Are you a surgeon? Just curious.
You have posed a great question. Many times when I spend 20 minutes of turnover time in search of an all-elusive gel pad, I ask myself, "Did I REALLY go to school for 4 years to be a sterile waitress, a gopher dressed in scrubs
, or an IT tech when the computer/arthroscopy machine/laparoscopy machine needs fixing?" It can get frustrating sometimes.
However, when I catch errors or notice that an order was not written, I am thankful for my nursing education and experience.
A few examples:
A CRNA announced to the surgeon that he was going to go ahead and give Toradol. The surgeon was busy teaching a resident how to ream the femur for a Gamma Nail placement, and either didn't hear the CRNA or his statement didn't compute. I immediately spoke up and told the CRNA that the pt was allergic to Toradol, and pointed to the whiteboard where the allergy was listed in big red letters.
I always review my pt's H&P thoroughly prior to a procedure. I read the e-chart the night before and make notes with questions, should I have anything to clarify with the surgeon. If I notice that my pt's HCT is in the toilet, and an order for PRBCs was not written, I ask the surgeon if he would like some blood ready before we go back to the OR. If I notice that my pt's K+ is 6.5, I alert both the anesthesia care provider and the surgeon. If I see that my pt's INR is 3.5, I ask the surgeon if he wants to delay the surgery so that the pt can receive some FFP.
When we are positioning a pt for surgery, I know which nerves are being compromised by a particular position, and take steps to protect those nerves.
I know because of my education and experience, that induction and emergence are the most dangerous times of any surgical procedure. I am trained to recognize MH and know how to reconstitute and deliver the appropriate medications. I also know how to interpret VS on the monitor and recognize when a pt is becoming unstable. Thankfully, the anesthesia attendings are never far, but in the mean time I can offer assistance to a new anesthesia resident when they are floundering.

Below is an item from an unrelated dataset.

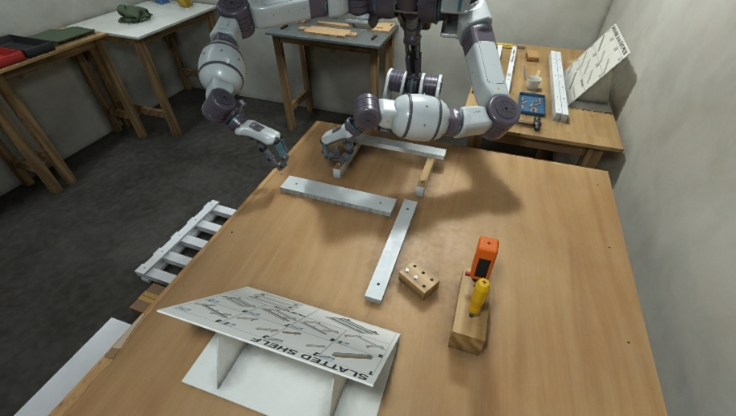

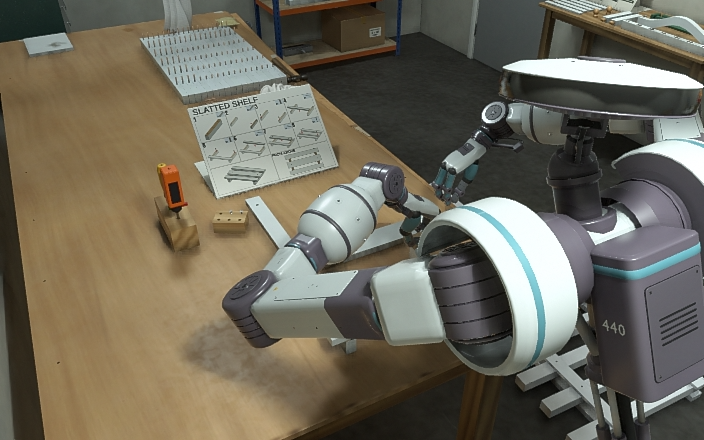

An RN knows how to delegate, and must implement critical thinking skills during a crisis.
When a procedure is unexpectedly extended for a period of time, and I know that there is not a bair hugger on the pt, I ask the anesthesia care provider for a temp reading. You wouldn't believe how many times this gets overlooked, and the anesthesiologist gets this look of surprise, and then we put on the bair hugger. I get the dubious honor of showing everyone my backside as I crawl under the drapes to put it on! An RN understands the importance of normothermia both in the intraoperative setting and in the post op phase.
Inevitably, if a pt goes down fighting, they emerge fighting. Because I learned soothing techniques AND because I understand various drugs used intraoperatively exaggerate sensitivity to light, temperature and sound, I know that I should have the OR warmed, the lights dimmed and the room QUIET. This is especially important in the peds population.

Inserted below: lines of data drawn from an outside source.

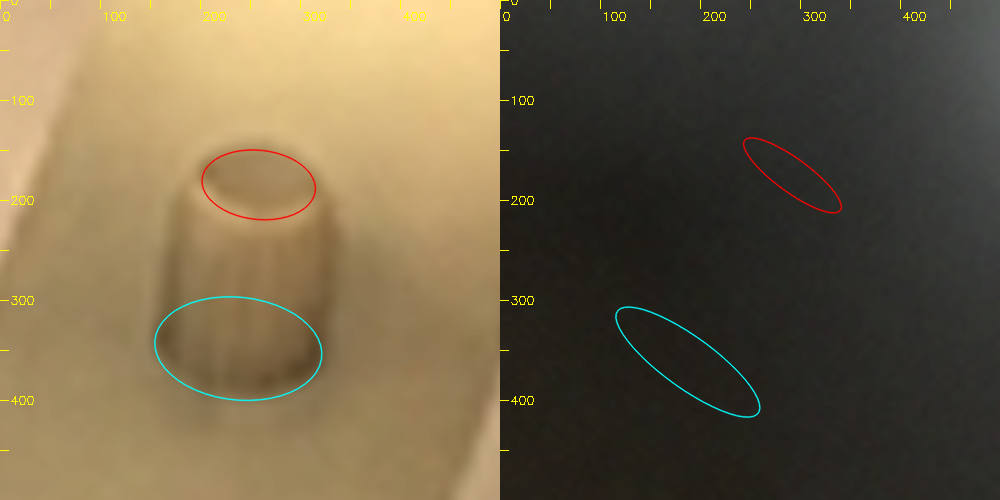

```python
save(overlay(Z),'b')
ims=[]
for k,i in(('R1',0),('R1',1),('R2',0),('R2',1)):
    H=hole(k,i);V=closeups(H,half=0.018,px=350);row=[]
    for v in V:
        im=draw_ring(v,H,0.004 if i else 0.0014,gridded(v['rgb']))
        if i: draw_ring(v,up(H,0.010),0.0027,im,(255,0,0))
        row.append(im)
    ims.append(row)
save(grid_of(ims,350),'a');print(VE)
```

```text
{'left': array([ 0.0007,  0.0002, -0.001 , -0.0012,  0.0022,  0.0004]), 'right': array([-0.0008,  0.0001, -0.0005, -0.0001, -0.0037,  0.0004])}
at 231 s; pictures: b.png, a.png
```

There have been plenty of times that I feel like nothing but a gopher. But the examples offered above are a testament to why we need RNs in the OR. Most of the time, the circulators are the ones that notice things FIRST, because it is our job to do so.
Patient safety is absolutely front and center in the mind of a circulator. RNs have the education, experience and critical thinking skills to ensure every aspect of patient safety by implementing appropriate and efficient patient care during the intraoperative phase.